Sementara Bea Cukai Cina berencana menghentikan impor ayam dari lima eksportir komoditas pertanian terbesar di Amerika Serikat, dan juga impor sorgum. Cina selama ini menjadi eksportir terbesar kedua AS setelah Meksiko, serta pasar ekspor terbesar ketiga AS menyusul Kanada dan Meksiko. 

Nilai ekspor Cina ke AS tembus US$ 426,9 miliar dengan produk utama, misalnya ponsel pintar (smartphone), furnitur, mainan, dan produk lainnya. Sebaliknya, Cina membeli produk AS, seperti semikonduktor, bahan bakar fosil, produk pertanian, dan barang lain senilai US$ 147,8 miliar. 

Kanada Kenakan Tarif Balasan untuk Mobil Impor dari AS

Menteri Keuangan (Menkeu) Kanada Francois-Philippe Champagne mengumumkan langkah balasan terhadap tarif Trump untuk industri otomotif Amerika Serikat mulai Rabu, 9 April 2025. Dia mengatakan pihaknya akan terus merespons dengan tegas semua tarif tak berdasar dan tidak masuk akal yang dikenakan AS. “Pemerintah berkomitmen penuh untuk menyingkirkan tarif AS ini sesegera mungkin, serta akan melindungi pekerja, bisnis, ekonomi, dan industri Kanada,” kata Champagne dalam keterangannya pada Selasa, 8 April 2025. 

Retaliasi itu, yang disampaikan oleh Perdana Menteri Kanada Mark Carney minggu lalu, mencakup tarif sebesar 25 persen terhadap kendaraan rakitan lengkap yang tidak termasuk dalam Perjanjian Kanada-Amerika Serikat-Meksiko atau Canada-U.S.-Mexico Agreement (CUSMA), yang dikirim ke Kanada dari AS. Kemudian, tarif sebesar 25 persen terhadap komponen non-Kanada dan non-Meksiko pada kendaraan rakitan lengkap yang termasuk dalam CUSMA yang diimpor oleh Kanada dari AS. 

Menurut pernyataan itu, kerangka kerja sah bagi produsen mobil yang membagikan insentif produksi dan investasi di Kanada serta membantu mempertahankan lapangan pekerjaan di Kanada, juga bakal menjadi sasaran. 

Uni Eropa Targetkan Layanan Online AS

Uni Eropa menyatakan siap untuk mengikuti perang dagang dengan Amerika Serikat dan berencana untuk menyerang layanan daring (online) sebagai balasan terhadap tarif Trump.
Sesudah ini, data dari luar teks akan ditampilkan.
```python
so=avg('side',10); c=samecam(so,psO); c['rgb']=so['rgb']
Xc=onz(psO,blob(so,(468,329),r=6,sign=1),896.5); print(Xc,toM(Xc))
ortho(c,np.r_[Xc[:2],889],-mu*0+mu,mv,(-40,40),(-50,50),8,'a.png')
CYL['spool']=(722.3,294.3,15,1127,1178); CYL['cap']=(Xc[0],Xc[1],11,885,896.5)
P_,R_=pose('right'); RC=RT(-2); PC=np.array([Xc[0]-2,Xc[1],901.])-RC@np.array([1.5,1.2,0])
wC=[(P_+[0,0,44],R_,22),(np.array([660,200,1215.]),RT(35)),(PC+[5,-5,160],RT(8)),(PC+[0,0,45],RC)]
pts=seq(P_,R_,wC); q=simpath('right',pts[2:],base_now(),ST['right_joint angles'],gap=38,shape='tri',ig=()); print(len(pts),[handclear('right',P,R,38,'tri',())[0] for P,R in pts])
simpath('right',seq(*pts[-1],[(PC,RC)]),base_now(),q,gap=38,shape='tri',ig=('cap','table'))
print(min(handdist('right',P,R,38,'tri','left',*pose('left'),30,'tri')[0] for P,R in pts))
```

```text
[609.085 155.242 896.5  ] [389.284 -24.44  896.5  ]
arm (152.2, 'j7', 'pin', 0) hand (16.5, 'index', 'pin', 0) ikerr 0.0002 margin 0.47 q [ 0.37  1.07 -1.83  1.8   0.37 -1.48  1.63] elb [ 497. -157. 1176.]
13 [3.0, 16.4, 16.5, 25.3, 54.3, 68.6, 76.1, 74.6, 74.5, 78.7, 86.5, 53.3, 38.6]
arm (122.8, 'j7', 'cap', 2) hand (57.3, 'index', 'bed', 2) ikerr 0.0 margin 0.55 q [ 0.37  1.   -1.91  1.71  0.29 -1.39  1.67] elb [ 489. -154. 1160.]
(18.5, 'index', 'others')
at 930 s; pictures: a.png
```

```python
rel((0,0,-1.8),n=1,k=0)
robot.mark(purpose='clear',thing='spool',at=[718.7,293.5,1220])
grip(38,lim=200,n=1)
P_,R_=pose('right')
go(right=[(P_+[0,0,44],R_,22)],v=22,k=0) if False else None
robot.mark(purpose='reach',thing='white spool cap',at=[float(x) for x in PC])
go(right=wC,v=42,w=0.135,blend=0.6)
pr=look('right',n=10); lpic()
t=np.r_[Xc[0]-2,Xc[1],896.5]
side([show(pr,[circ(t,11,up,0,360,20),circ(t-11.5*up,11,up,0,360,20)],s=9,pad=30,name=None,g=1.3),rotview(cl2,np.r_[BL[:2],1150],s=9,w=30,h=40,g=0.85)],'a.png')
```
Juru bicara pemerintah Prancis Sophie Primas mengungkapkan kekhawatiran khusus terhadap industri anggur dan minuman beralkohol. “Kami memiliki berbagai macam alat dan kami siap menghadapi perang dagang ini,” ucap Primas, Kamis, 3 April 2025, seperti dikutip dari France 24. “Trump menganggap dirinya penguasa dunia.” 

Dia menjelaskan, Uni Eropa tengah menyiapkan dua tahap balasan, dengan respons awal akan diberlakukan sekitar pertengahan April 2025 terkait aluminium dan baja. Kemudian, pihaknya juga akan menargetkan semua produk dan layanan, dengan langkah-langkah yang mungkin siap pada akhir April nanti. “Namun, kami juga akan menyerang layanan. Misalnya, layanan daring, yang saat ini tidak dikenai pajak, tetapi bisa saja dikenai pajak,” ujar Primas.